A goal directed learning agent for the Semantic Web
Gunnar Aastrand Grimnes
PhD-Thesis, University of Aberdeen, 2009.
This thesis is motivated by the need for autonomous agents on the Semantic Web to be able to
learn. The Semantic Web is an effort for extending the existing Web with machine understandable
information, thus enabling intelligent agents to understand the content of web-pages and help users
carrying out tasks online. For such autonomous personal agents working on a world wide Semantic
Web we make two observations: Firstly, every user is different and the Semantic Web will never
cater for them all - therefore, it is crucial for an agent to be able to learn from the user and the
world around it to provide a personalised view of the web. Secondly, due to the immense amounts
of information available on the world wide Semantic Web an agent cannot read and process all
available data. We argue that to deal with the information overload a goal-directed approach is
needed; an agent must be able to reason about the external world, the internal state and the actions
available and only carry out the actions that help achieve the current goal.
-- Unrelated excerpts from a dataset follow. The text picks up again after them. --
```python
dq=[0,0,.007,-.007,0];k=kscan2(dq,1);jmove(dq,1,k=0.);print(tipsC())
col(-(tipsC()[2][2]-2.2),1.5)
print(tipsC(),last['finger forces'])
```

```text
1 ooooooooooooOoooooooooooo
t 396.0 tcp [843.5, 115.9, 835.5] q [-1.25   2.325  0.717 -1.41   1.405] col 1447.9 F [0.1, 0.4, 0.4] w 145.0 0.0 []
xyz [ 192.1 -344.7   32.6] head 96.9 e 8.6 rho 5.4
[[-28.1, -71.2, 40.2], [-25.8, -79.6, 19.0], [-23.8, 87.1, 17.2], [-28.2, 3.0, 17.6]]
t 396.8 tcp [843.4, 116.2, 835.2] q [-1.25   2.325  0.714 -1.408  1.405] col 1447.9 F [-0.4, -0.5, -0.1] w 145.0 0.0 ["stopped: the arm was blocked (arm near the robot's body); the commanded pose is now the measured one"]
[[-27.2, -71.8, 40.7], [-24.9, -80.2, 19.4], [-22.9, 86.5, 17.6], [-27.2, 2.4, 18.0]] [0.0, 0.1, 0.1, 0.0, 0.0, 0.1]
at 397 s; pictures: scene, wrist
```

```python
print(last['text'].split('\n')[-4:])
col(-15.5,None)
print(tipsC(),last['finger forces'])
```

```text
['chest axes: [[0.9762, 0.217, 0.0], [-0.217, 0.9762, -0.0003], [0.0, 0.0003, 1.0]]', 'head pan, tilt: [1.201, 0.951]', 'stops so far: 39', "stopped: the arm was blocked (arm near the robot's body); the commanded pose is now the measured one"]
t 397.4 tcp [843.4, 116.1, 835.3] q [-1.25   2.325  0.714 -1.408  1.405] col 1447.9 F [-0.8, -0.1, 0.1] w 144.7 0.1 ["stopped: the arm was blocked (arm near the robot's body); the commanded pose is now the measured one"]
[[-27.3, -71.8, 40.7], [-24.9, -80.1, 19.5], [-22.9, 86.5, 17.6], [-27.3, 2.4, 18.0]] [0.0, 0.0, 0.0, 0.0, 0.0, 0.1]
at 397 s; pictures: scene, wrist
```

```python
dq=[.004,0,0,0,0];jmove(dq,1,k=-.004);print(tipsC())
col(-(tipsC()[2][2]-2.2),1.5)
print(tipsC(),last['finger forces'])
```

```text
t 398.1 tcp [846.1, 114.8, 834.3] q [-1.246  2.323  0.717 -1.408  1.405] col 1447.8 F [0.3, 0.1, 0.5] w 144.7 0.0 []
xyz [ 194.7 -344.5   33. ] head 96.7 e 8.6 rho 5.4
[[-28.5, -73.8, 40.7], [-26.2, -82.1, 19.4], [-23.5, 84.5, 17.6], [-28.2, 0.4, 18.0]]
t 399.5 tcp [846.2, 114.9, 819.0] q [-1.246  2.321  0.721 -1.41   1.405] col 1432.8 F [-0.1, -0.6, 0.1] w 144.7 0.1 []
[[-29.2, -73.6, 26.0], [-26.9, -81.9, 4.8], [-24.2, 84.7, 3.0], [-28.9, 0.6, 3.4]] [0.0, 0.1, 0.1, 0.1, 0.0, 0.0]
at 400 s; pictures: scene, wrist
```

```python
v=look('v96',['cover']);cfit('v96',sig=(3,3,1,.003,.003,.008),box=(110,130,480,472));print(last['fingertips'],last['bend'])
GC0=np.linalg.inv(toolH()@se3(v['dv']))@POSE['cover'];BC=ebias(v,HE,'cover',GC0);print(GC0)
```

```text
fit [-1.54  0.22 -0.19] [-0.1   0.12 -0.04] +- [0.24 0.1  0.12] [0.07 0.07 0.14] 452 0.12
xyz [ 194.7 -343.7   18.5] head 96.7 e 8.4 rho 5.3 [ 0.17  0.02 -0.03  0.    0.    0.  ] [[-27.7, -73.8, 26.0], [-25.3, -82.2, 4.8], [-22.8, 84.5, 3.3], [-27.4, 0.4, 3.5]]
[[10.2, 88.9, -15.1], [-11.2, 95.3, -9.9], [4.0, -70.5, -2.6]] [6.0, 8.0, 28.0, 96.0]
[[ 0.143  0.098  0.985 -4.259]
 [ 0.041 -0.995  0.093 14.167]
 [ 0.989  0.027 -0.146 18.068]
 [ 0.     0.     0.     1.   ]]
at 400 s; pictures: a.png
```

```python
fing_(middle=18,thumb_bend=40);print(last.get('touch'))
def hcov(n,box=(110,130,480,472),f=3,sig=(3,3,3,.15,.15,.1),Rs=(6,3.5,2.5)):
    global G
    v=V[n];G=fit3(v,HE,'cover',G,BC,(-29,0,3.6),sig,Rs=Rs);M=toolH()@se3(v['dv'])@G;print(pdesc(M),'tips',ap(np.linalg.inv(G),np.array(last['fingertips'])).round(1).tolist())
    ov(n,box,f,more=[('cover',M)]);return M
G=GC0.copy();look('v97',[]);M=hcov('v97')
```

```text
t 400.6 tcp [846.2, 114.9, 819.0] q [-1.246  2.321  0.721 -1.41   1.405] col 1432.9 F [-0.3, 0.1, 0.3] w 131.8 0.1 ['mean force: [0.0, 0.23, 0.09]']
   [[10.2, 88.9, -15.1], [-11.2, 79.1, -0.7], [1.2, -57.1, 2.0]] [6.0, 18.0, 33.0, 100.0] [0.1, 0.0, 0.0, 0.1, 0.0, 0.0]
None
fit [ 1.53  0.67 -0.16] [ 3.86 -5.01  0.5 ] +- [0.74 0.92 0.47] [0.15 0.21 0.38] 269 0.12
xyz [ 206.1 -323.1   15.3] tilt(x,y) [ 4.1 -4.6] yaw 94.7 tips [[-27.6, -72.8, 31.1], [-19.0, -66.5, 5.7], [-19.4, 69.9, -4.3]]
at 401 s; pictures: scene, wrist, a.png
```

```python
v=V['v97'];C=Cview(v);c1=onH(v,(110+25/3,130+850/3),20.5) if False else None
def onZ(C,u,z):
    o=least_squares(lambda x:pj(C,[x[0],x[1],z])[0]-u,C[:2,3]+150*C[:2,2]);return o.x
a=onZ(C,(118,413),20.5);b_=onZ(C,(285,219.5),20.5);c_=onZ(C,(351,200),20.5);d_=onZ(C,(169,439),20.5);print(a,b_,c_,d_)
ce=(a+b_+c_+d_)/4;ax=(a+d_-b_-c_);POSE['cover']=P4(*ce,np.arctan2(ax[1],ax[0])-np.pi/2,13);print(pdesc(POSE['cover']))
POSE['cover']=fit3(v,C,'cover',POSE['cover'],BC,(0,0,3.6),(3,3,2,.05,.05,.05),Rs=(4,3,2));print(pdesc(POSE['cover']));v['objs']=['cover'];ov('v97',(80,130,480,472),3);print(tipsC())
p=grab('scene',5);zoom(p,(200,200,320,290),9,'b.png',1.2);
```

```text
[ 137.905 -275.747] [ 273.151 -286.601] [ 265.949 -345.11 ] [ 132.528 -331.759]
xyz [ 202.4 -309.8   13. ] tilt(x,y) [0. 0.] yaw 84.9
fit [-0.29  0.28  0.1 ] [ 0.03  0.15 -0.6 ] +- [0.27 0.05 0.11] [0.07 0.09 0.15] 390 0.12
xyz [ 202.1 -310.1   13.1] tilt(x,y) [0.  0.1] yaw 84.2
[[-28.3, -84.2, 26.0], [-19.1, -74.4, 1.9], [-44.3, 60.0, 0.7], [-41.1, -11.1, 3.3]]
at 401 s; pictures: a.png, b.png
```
In the first part of this thesis we explore the application of two machine learning techniques
to Semantic Web data. Firstly, we investigate the classification of Semantic Web resources, we
discuss the issues of mapping Semantic Web format to an input representation suitable for a selec-
tion of well-known algorithms, and outline the requirements for these algorithms to work well in a
Semantic Web context. Secondly, we consider the clustering of Semantic Web resources. Here we
focus on the definition of the similarity between two resources, and how we can determine what
part of a large Semantic Web graph is relevant to a single resource.
In the second part of the thesis we describe our goal-directed learning agent Smeagol. We
present explicit definitions of the classification and clustering techniques devised in the first part of
the thesis, allowing Smeagol to use a planning approach to create plans of actions that may fulfil
a given top-level goal. We also investigate different ways that Smeagol can dynamically replan
when steps within the initial plan fail and show that Smeagol can offer plausible learned answers
to a given query, even when no explicit correct answer exists.